The rectangular dielectric waveguide technique for the determination of complex permittivity of a wide class of dielectric materials of various thicknesses and cross sections has been described [20]. In this paper, the technique has been presented to determine the dielectric constant of materials. The fields and propagation constants of dielectric waveguides have been determined within the scalar regime [21] by using two-dimensional Fourier series expansions. Propagation of modes in some rectangular waveguides using the finite-difference time-domain method has been proposed [22]. Analysis of rectangular waveguide using finite element method has been proposed [23].

Wave propagation and dielectric permittivity reconstruction in the case of a rectangular waveguide have been studied [24]. According to this paper, we study the electromagnetic wave propagation in a rectangular waveguide filled with an inhomogeneous dielectric material in the longitudinal direction. Light propagation in a cylindrical waveguide with a complex, metallic and dielectric function has been proposed [25]. Advancement of algebraic function approximation in eigenvalue problems of lossless metallic waveguides to infinite dimensions has been investigated [26]. The method of algebraic function approximation in eigenvalue problems of lossless metallic waveguides such as a closed uniform cylindrical waveguides has been proposed [27]. Analysis of longitudinally inhomogeneous waveguides using Taylor’s series expansion has been proposed [28]. Analysis of longitudinally inhomogeneous waveguides using the Fourier series expansion has been proposed [29]. The method of external excitation for analysis of arbitrarily-shaped hollow conducting waveguides has been proposed [30].

A circular metallic hollow waveguide with inner dielectric multilayers has been designed by Miyagi and Kawakami [31] with the emphasis on low-loss transmission of the HE11mode for the infrared. According to this paper, the transmission losses of the dielectric-coated metal waveguides are drastically reduced when a multiple dielectric layer is formed instead of a single dielectric layer. The simplest and most efficient multilayer structure is a three-dielectric-layer stack deposited on a metal layer.

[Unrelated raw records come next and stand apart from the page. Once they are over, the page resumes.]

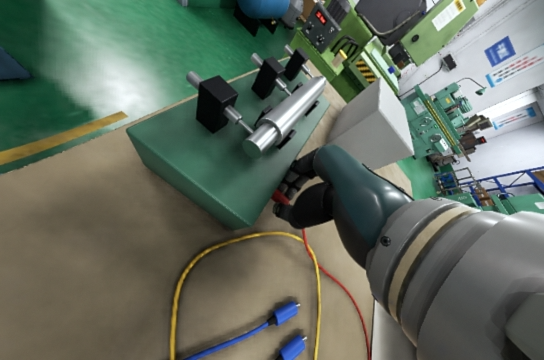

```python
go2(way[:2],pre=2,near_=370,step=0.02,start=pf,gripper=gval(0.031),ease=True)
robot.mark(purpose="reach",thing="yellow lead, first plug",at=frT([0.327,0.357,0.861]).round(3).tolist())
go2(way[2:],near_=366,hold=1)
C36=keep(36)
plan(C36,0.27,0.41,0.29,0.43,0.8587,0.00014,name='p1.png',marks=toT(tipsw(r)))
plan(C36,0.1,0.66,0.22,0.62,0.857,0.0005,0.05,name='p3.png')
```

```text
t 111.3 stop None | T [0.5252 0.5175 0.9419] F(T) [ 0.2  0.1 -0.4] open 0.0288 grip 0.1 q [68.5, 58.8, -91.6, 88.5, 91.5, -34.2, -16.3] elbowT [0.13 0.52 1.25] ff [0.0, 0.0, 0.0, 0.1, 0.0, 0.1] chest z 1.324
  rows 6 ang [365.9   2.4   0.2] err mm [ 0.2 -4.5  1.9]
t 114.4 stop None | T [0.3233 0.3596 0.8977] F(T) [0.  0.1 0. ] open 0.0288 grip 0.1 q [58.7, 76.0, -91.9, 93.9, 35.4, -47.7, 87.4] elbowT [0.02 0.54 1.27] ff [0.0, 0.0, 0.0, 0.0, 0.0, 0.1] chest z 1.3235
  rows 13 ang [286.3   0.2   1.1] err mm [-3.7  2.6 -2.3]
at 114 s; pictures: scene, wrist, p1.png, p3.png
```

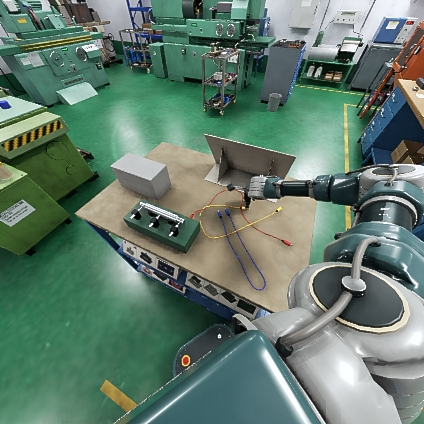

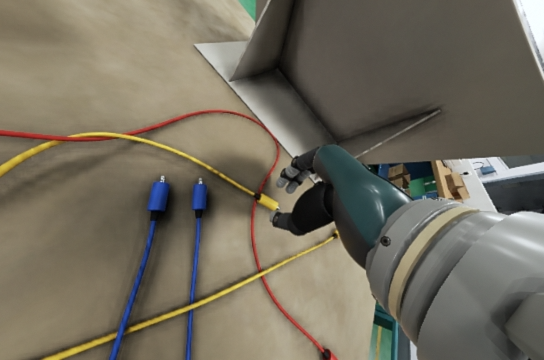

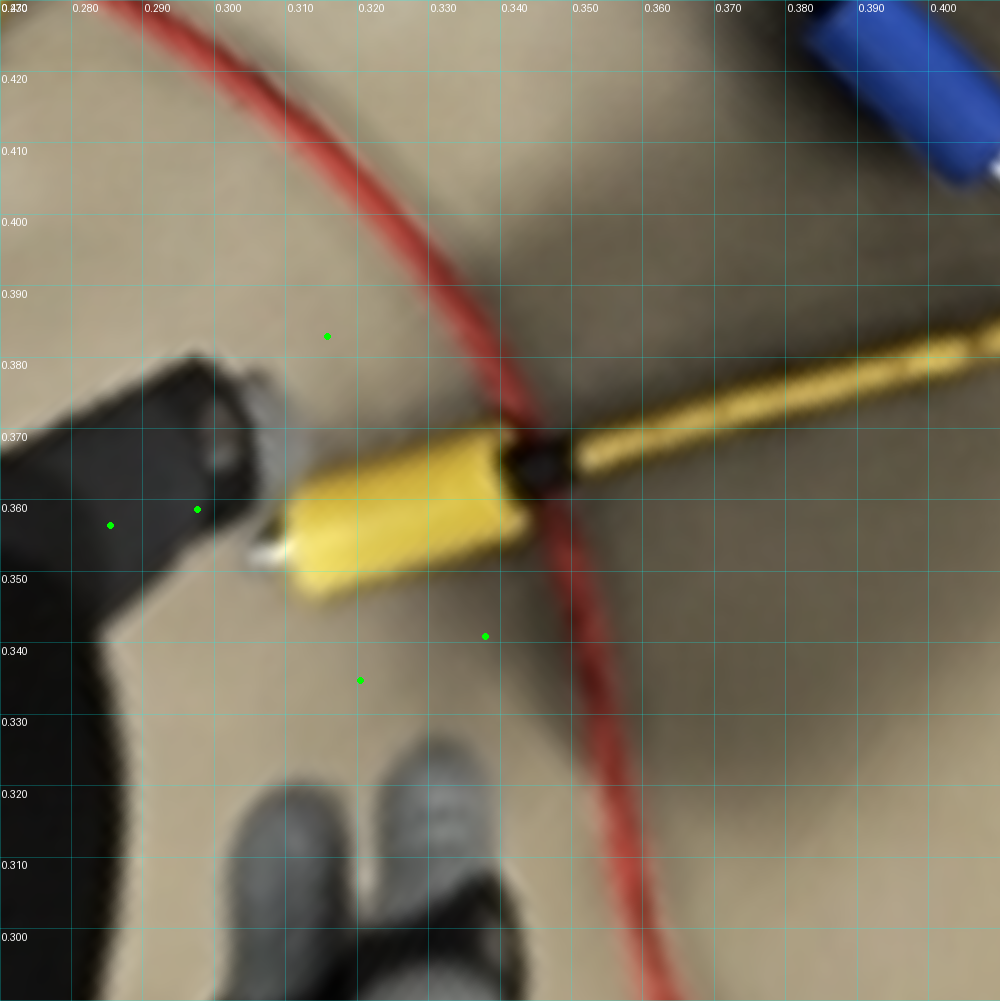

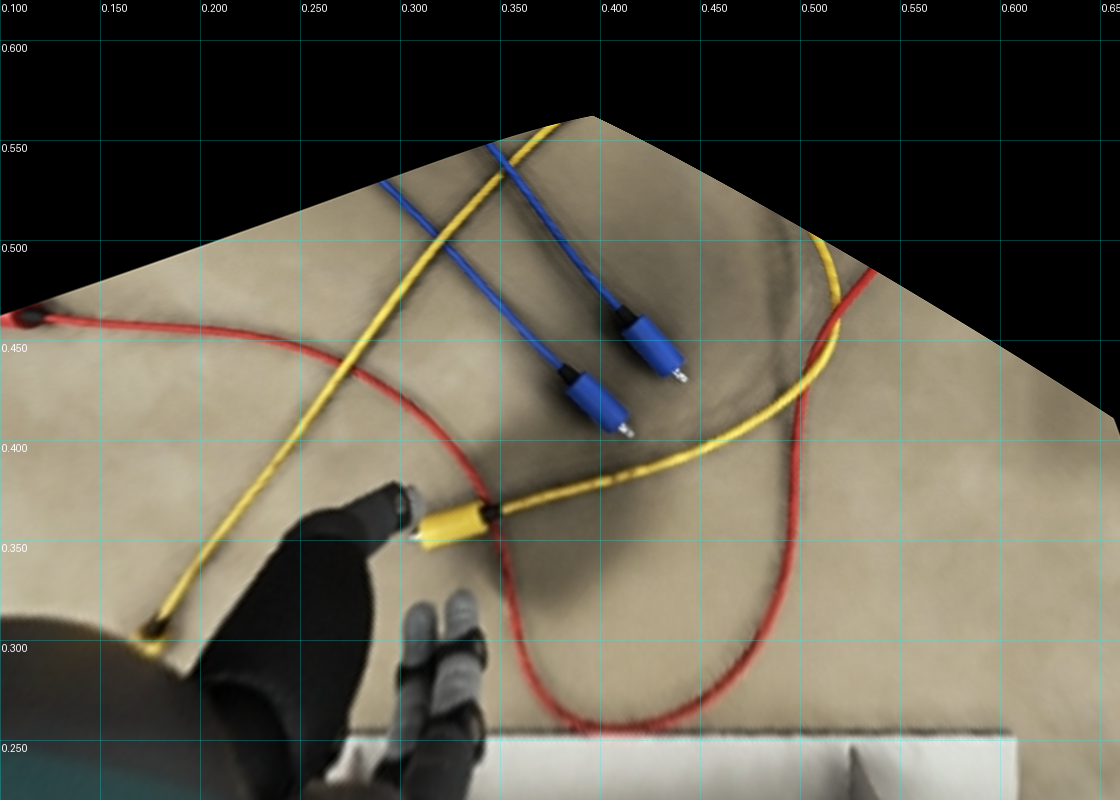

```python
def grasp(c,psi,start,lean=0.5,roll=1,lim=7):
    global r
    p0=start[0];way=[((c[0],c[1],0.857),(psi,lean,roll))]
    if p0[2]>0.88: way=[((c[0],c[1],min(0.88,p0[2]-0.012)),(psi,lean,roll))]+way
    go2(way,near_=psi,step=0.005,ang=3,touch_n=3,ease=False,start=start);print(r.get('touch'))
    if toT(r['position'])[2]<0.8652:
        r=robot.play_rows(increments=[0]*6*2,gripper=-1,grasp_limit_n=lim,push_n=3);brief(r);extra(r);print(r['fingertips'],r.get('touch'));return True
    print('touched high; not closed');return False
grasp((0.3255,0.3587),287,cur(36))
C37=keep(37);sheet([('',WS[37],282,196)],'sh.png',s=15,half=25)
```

A transfer matrix function for the analysis of electromagnetic wave propagation along the straight dielectric waveguide with arbitrary profiles has been proposed [32]. According to this paper, the method is based on the Laplace and Fourier transforms, and the inverse Laplace and Fourier transforms. A rigorous approach for the propagation of electromagnetic fields along a straight hollow waveguide with a circular cross section has been proposed [33]. The cross section is made of a metallic layer, and only one dielectric layer upon it. The separation of variables is obtained by using the orthogonal-relations. The longitudinal components of the fields are developed into the Fourier-Bessel series. The transverse components of the fields are expressed as functions of the longitudinal components in the Laplace plane and are obtained by using the inverse Laplace transform by the residue method.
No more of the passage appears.